“È per mangiarti meglio”: un viaggio musicale firmato Petramante
Immergersi in una stanza interiore fatta di profumi di casa e di quella dolce tenerezza che solo le cose che ci appartengono nell’anima possono darci: questa è la sensazione che si ha ascoltando “È per mangiarti meglio”, l’album di esordio dei Petramante prodotto da Martelabel in collaborazione con X-Beat.
La voce calda e profonda di Francesca Dragoni ci apre le porte di questo viaggio intimo con “Atterro”: ci si ambienta subito in un sound quieto e mai banale, in cui i testi sono poesia ed espressioni di delicate emozioni. Continua il viaggio con “Potessi”, dolce richiamo notturno, e si arriva all’emozionante “Io sono una briciola”, primo pezzo davvero notevole dell’album. Nel raccontare la fragile bellezza di una storia d’amore, la voce di Francesca diventa ancora più soave e avvolgente, quasi come se ci fosse il timore di poter scalfire anche solo con una nota l’equilibrio magico tra due persone innamorate. Ci si sente come una briciola che non vorrebbe mai abbandonare il posto in cui è caduta e ha timore di venire spazzata via da un momento all’altro. E così la “briciola” si ritrova a rivolgere una preghiera alla persona amata: “Tu conservami e sopravvivimi. Tu trattienimi qui nella tua stanza”.

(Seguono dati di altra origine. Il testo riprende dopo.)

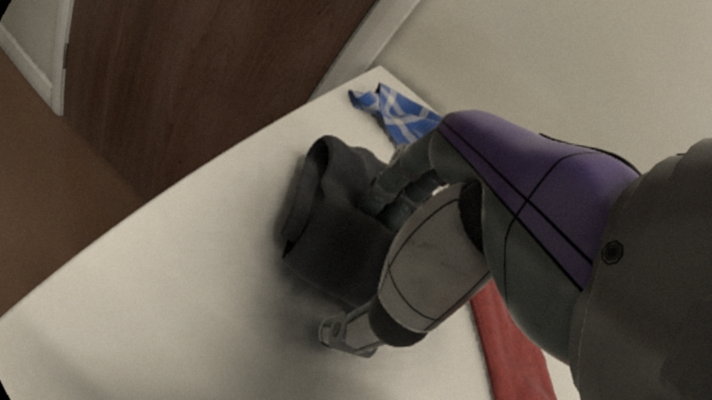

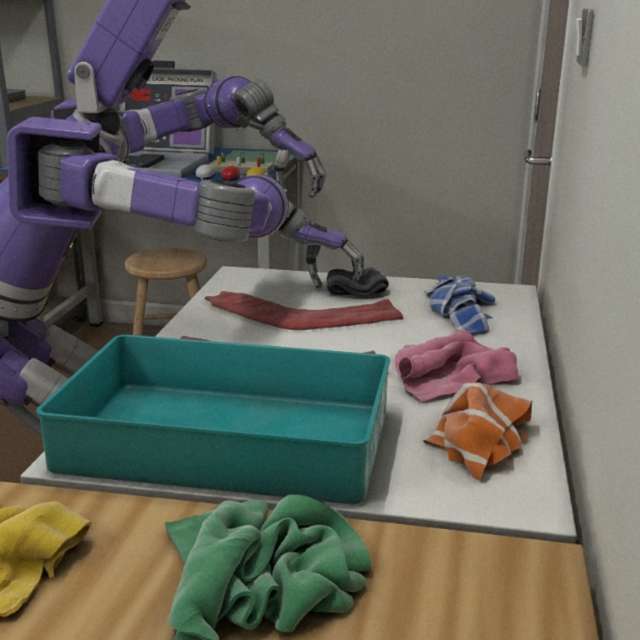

Conclusa questa immersione sognante, procede il viaggio verso la quarta traccia, in cui troviamo un sound diverso dalle prime tre canzoni dell’album. Nella prima parte de “L’arnia” la voce della cantante è filtrata e la musica presenta sfumature swing stile anni Cinquanta. Arriviamo poi ai “Vortici concentrici” in cui, grazie ad un ritornello che si ripete più volte si ha davvero la sensazione di girare su se stessi con i piedi nudi sull’erba del giardino di casa.

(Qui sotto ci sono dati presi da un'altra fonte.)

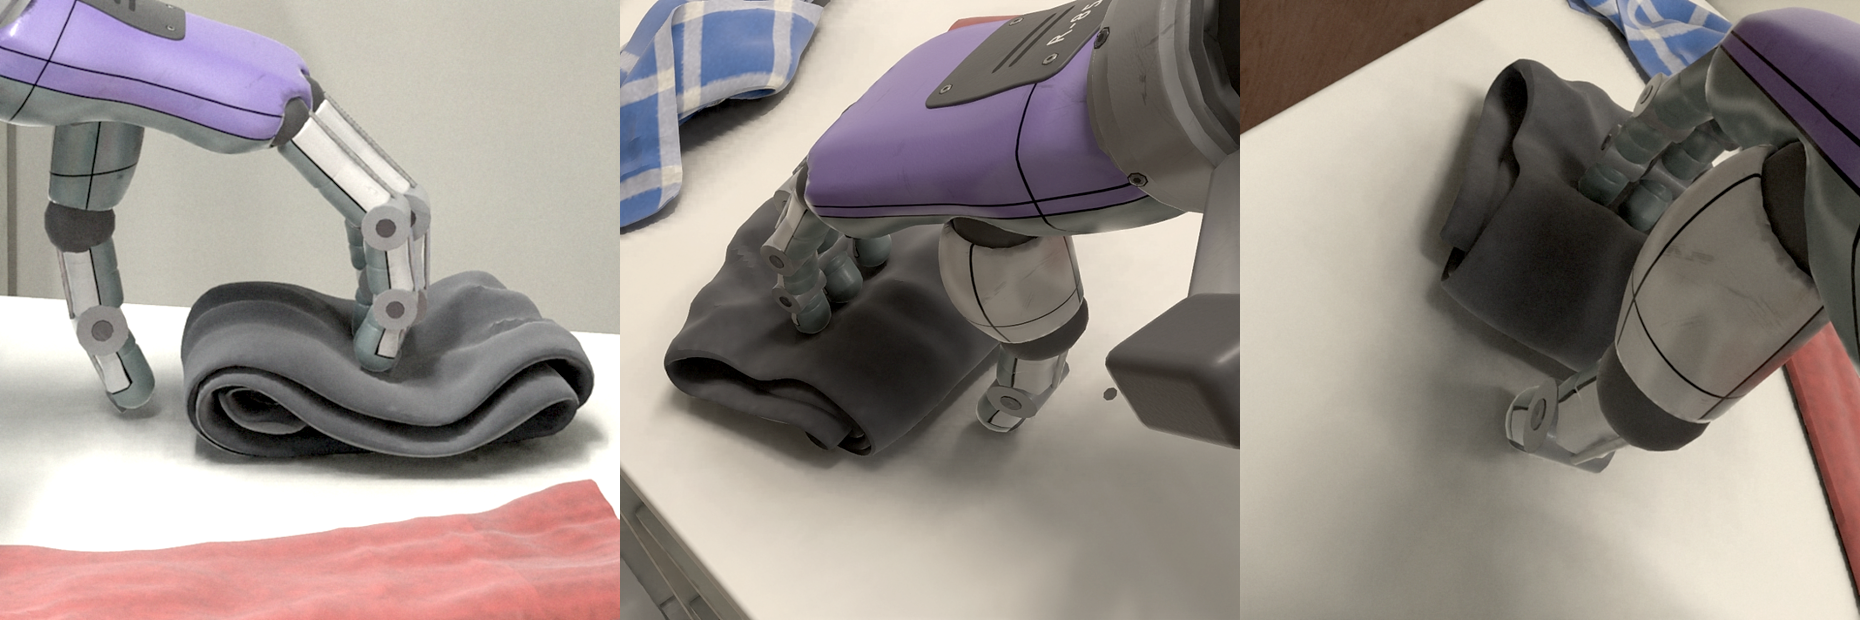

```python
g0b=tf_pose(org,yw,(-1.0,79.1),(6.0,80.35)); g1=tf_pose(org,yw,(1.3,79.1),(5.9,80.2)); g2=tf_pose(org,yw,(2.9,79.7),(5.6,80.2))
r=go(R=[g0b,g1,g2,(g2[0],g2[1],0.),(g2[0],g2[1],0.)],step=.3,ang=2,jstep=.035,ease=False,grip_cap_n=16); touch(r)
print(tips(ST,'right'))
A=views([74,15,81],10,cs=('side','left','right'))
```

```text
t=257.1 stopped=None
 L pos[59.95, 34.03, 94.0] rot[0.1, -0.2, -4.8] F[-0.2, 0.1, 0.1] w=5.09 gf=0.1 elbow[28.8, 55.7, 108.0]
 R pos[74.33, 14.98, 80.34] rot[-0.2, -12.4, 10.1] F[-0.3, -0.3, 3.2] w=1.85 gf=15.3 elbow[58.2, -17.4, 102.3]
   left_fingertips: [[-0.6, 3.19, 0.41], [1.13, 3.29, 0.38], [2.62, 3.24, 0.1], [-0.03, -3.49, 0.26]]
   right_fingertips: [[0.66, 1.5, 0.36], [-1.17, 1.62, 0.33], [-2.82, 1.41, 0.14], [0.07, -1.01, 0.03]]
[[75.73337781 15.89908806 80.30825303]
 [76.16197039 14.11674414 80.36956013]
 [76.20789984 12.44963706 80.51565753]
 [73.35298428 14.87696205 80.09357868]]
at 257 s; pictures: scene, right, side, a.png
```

E dopo aver girato in questi vortici concentrici si approda al pezzo più intenso ed emozionante dell’album: “Implodo”. Ammetto di aver ascoltato questa canzone almeno una ventina di volte e ancora non mi stanco di ascoltarla, come tutto l’album del resto. “Implodo” è la storia emotiva di una figlia abbandonata dal padre, una figlia che non vuole riversare la sua rabbia sul genitore e preferisce l’implosione. Il cuore del brano si svela sin dalla prima strofa, che torna più volte: “Implodo per non farti torto, per non farti male, ché se fossi una granata impazzirei. Implodo per non disturbare, ti lascio dormire, detonatemi domani casomai”. La musica, il testo e l’intonazione che in alcuni tratti si fa quasi graffiante riescono a colpire e a lasciare una traccia dentro.

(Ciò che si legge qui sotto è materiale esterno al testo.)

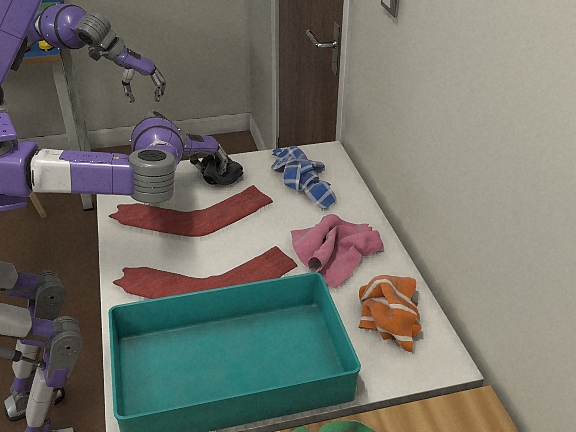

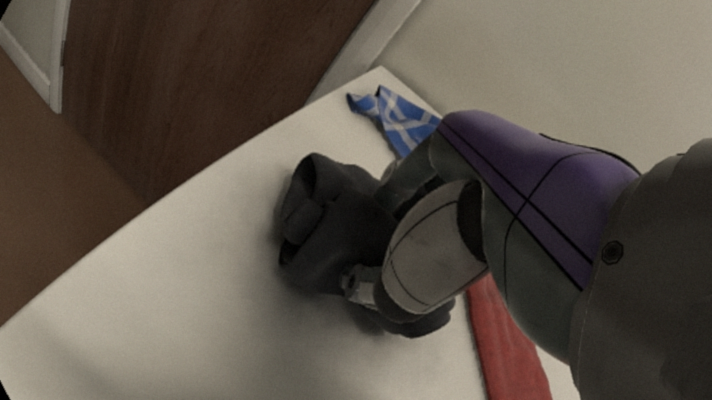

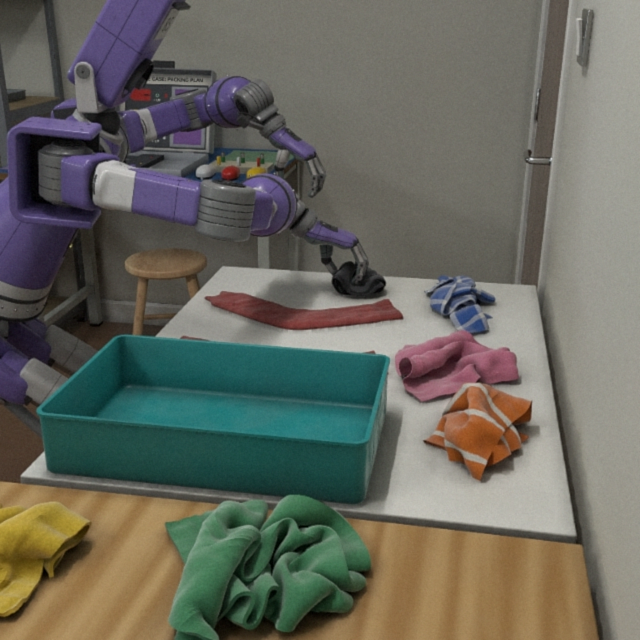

Il tono si fa decisamente pungente nella successiva canzone, “La prepotenza”, in cui si racconta di storie di provincia in cui un nome affermato vale più di un’azione irrispettosa verso gli altri. Si giunge poi all’ottava traccia, “E’ Ferragosto (tuttalpiù muoio)” e quasi sembra di cadere in un incantesimo mentre la voce di Francesca ipnoticamente ripete “voi non tormentatemi/addormentatevi”. L’emozione torna a spezzare l’incanto con “Chissà chi”, dove il sospetto del tradimento d’amore diventa certezza e si avverte la lacerante rassegnazione di essere l’ultimo tra i pensieri della persona amata.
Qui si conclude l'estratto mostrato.